Which do you have Guts or Balls?!
Question:
Which do you have Guts or Balls?
GUTS - is arriving home late after a night out
with the guys, being met by your wife with a
broom, and having the guts to ask: "Are you still
cleaning, or are you flying somewhere?"
BALLS - is coming home late after a night out
with the guys, smelling of perfume and beer,
lipstick on your collar, slapping your wife on
the @$$ and having the balls to say: "You're
next."
Answers:
Hahaha...verry funny joke. Now here's one for u ...
Teacher: "Four crows are on the fence. The farmer shoots one. How many are left?"
Little Johnny: "None."
Teacher: "Listen carefully: Four crows are on the fence. The farmer shoots one. How many are left?"
Little Johnny: "None."
Teacher: "Can you explain that answer?"
Little Johnny: "One is shot, the others fly away.

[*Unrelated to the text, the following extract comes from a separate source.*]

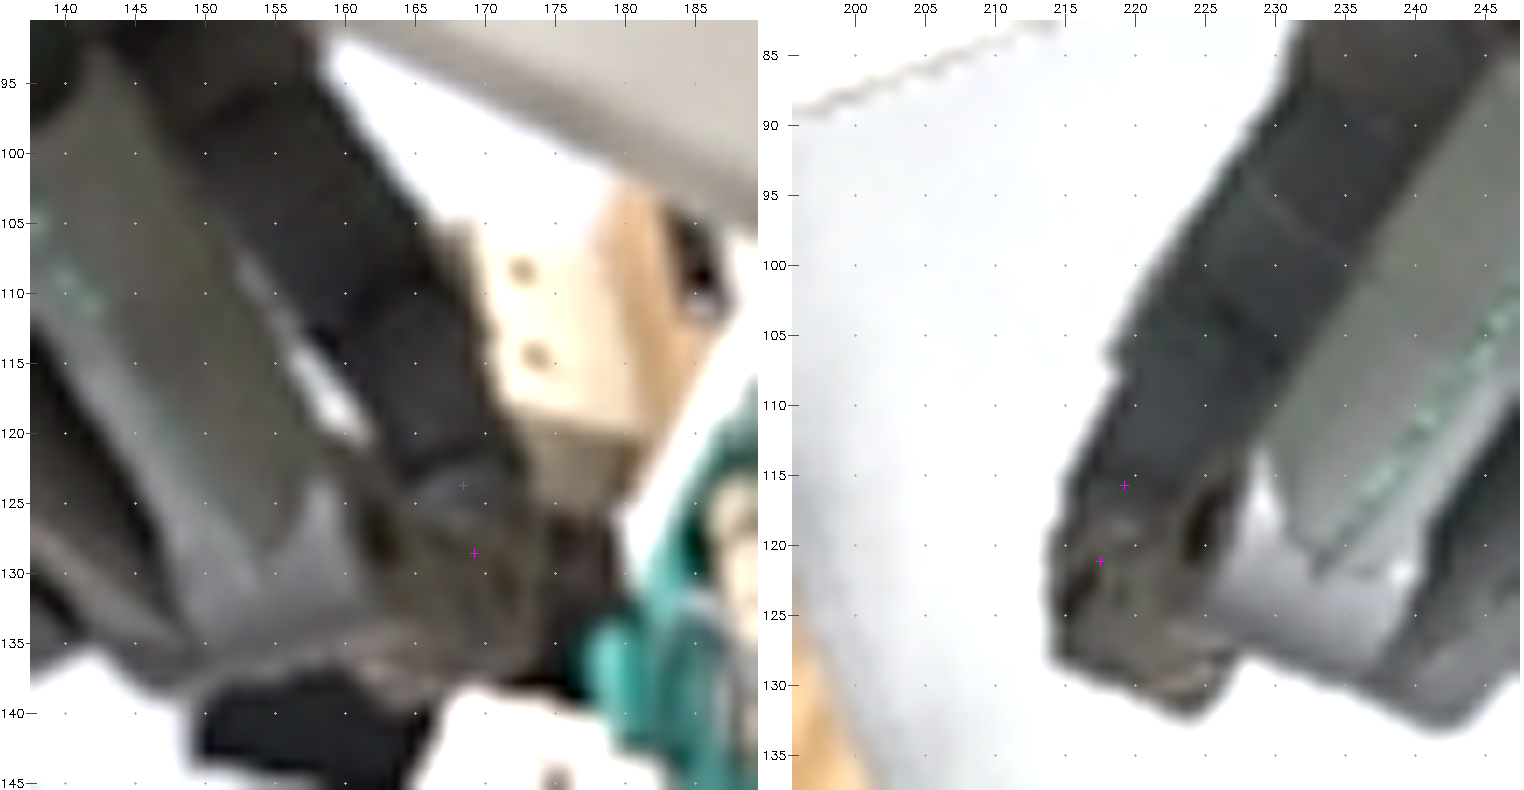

There are none left."
Teacher: "Well, that isn't the correct answer, but I like the way you think"
Little Johnny: "Teacher, can I ask a question?"
Teacher: "Sure."
Little Johnny: "There are three women at the ice cream parlor. One is licking, one is biting and one is sucking her ice cream cone. Which one is married?"
Teacher: "The one sucking the cone."
Little Johnny; "No. The one with the wedding ring on, but I like the way you think."